The latest reports have indicated that indeed shares of AMD have gone a notch higher by about 10% and that is of course based on a Fudzilla report. On Thursday, the shares of AMD went down by about 3% and that was of course during the first hour of trading.

The high end company is at this particular point in time in undertaking a major transformation move. It hopes to rise from being a traditional chipmaker to become a broad all-round data player and most of the concerned parties believe this will come to pass considering that the company is a very much dedicated to attaining success.

INTC remains one of those companies that are rather difficult to assess. The company’s manufacturing and capex heavy CPU business is as a matter of fact complemented with an R&D heavy IP business.

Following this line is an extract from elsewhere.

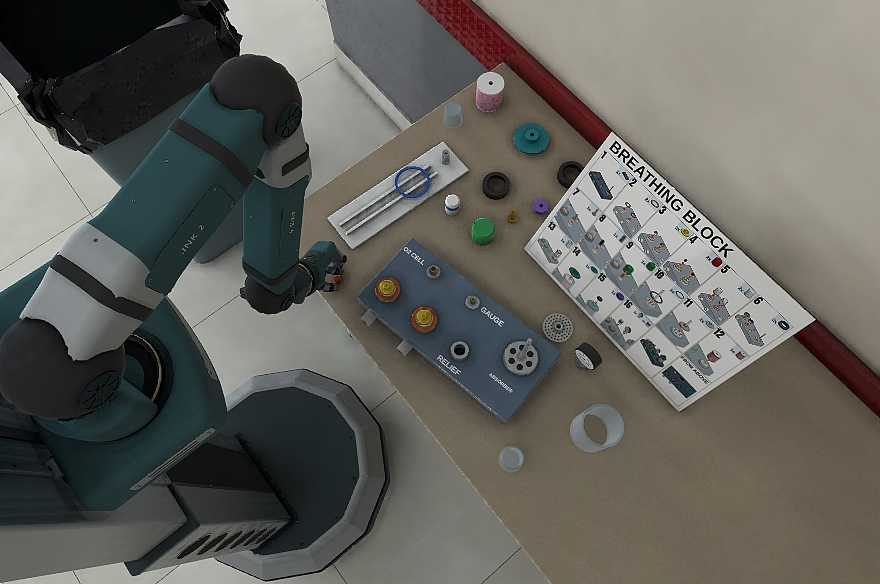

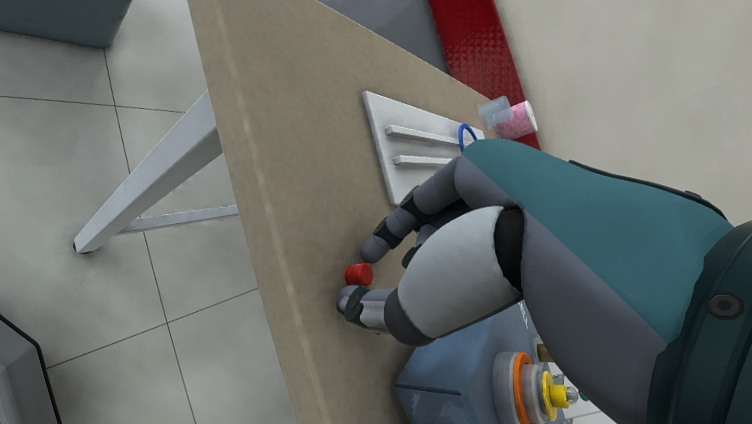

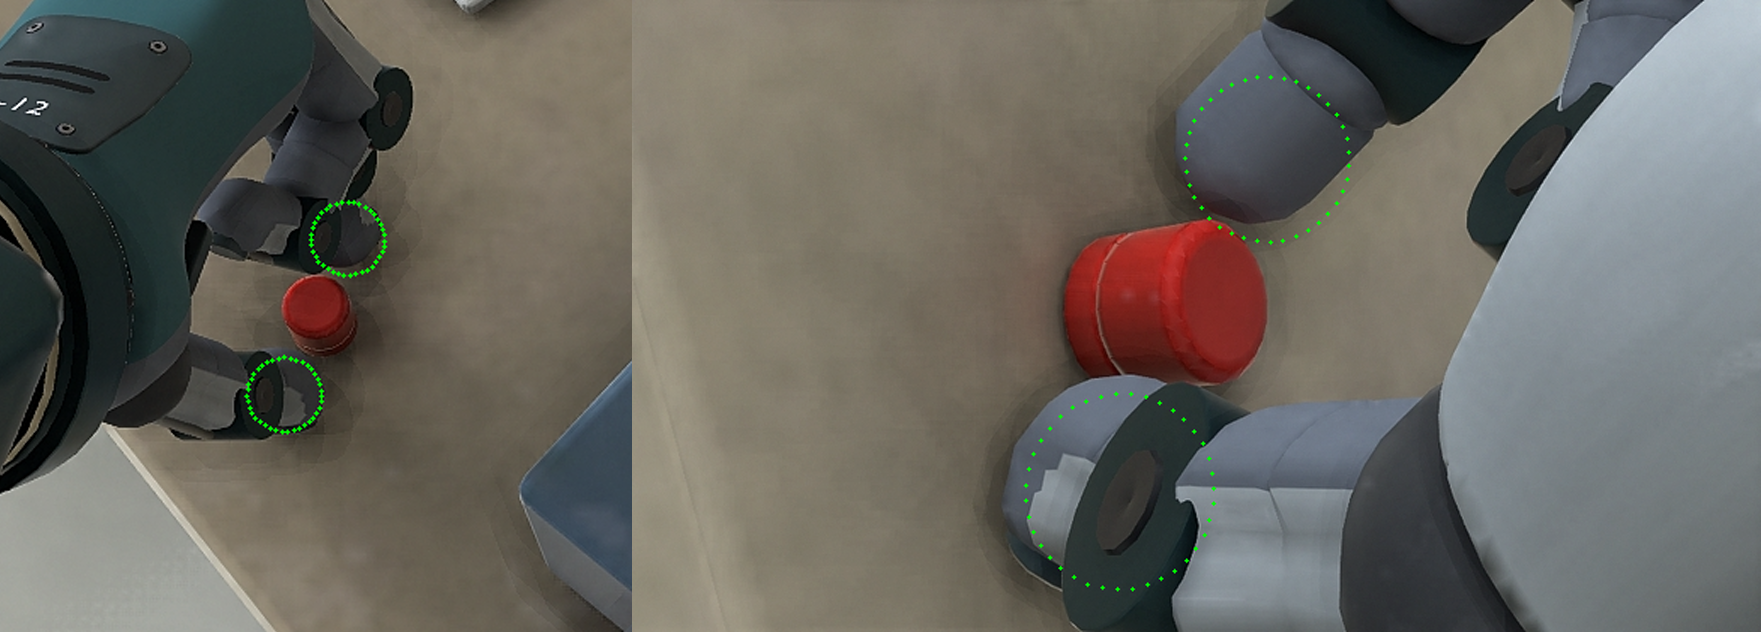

Every passing year sees to it that the R&D department actually establishes innovations that help uphold relevance in the field and this as a matter of fact makes it possible for Intel to stay true to Moore’s law. On the other hand it should be able to formulate cross-cutting technology in the different hot markets.

Let’s face it, INTC has in the recent years been evolving and is set to become one of the top research heavy companies globally.

This in other words refers to the fact that it will experience increased exposure to technological developments, fierce competition and the changing customer needs.